The advances in predoctoral education during this period were accompanied by significant changes on the postgraduate level. In 1936 the AOA Bureau of Hospitals undertook its first inspection of institutions offering internships. Since the primary objective of the association was to provide a position for every new graduate, requirements were initially set low in order to qualify as many of their hospitals as possible.58 During the Second World War the DOs, who as a group were exempt from the draft and had been declared ineligible for voluntary service with the military medical corps, began taking care of the clients of inducted MDs.

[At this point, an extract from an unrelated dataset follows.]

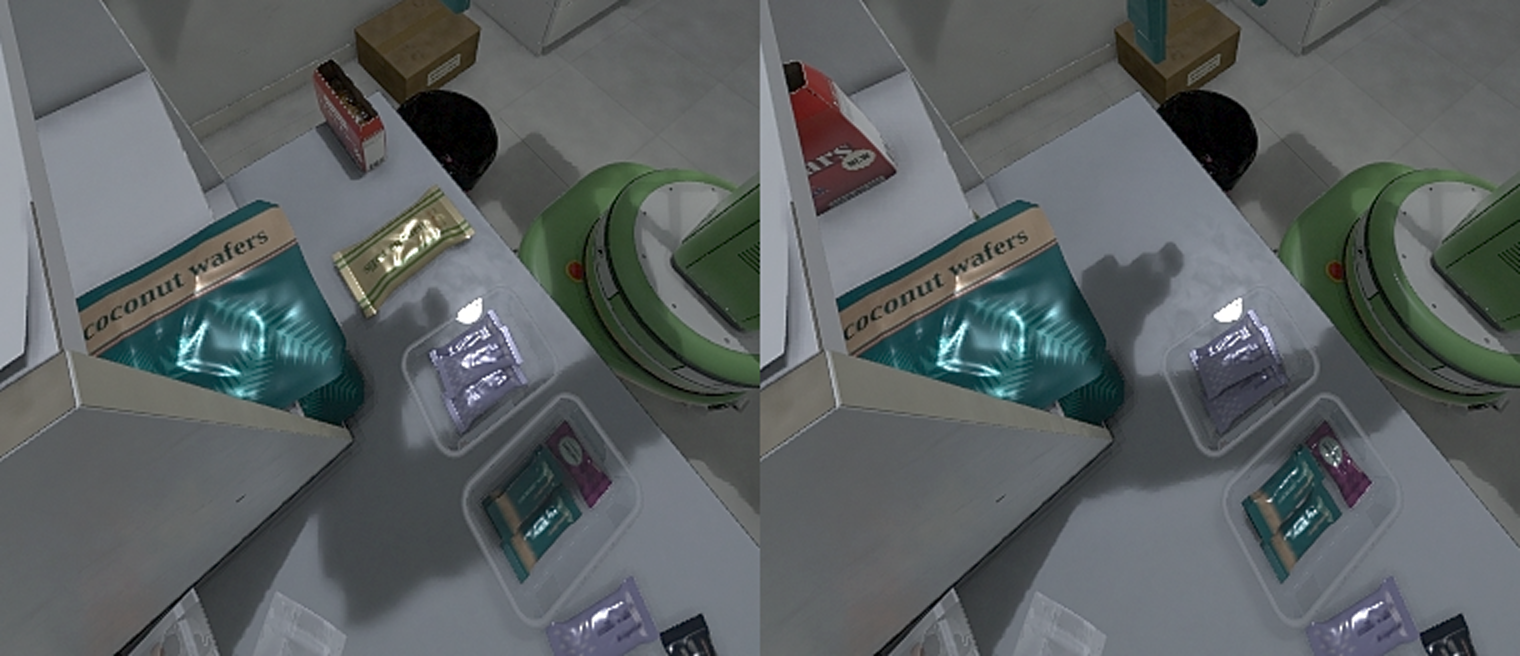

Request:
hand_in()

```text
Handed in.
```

With allopathic hospitals still refusing DOs admitting and staff privileges, satisfied new patients stepped forward to help underwrite the costs of building and maintaining separate private osteopathic institutions. In 1945 there were approximately 260 osteopathic hospitals operating in the country, more than triple the total of a decade earlier.59 This increase in turn served to alleviate the internship shortage, and by 1951 available positions had surpassed the number of that year’s graduating seniors, thus making possible a toughening of standards.60 In 1947 the Bureau of Hospitals made its first inspection of osteopathic residency programs. That year, 71 were approved; by 1959 there were 389 available.61 As formal residencies increased in number, the requirements governing them, as well as the process of certification of specialists (under machinery created by the AOA in 1939) were considerably strengthened.62
The push for higher standards between 1935 and 1960 resulted in progress on the legal front. At the end of this span of time, the number of states in which DOs became eligible for unlimited licensure rose to 38; osteopathic schools were now able to meet the requirements of certain medical boards and other governmental agencies which had been empowered to approve them; and DO graduates possessed a preprofessional background and postgraduate training matching or exceeding the minimum called for by each state.63
Osteopathic performance on outside examinations also showed significant gains. While from 1942–44 to 1951–53 results obtained by MDs and chiropractors on basic science tests remained Virtually unchanged, the DOs went from a 52 percent to an 80 percent pass rate. Substantial increases were also made before state medical and composite boards of licensure. Here too, while the results of graduates from US. medical schools remained consistent from 1940–44 to 1955–59, the rate of passage for DOs climbed from 63 percent to 81 percent. Clearly, whatever educational problems remained, the DOs had placed their academic house upon a more solid foundation.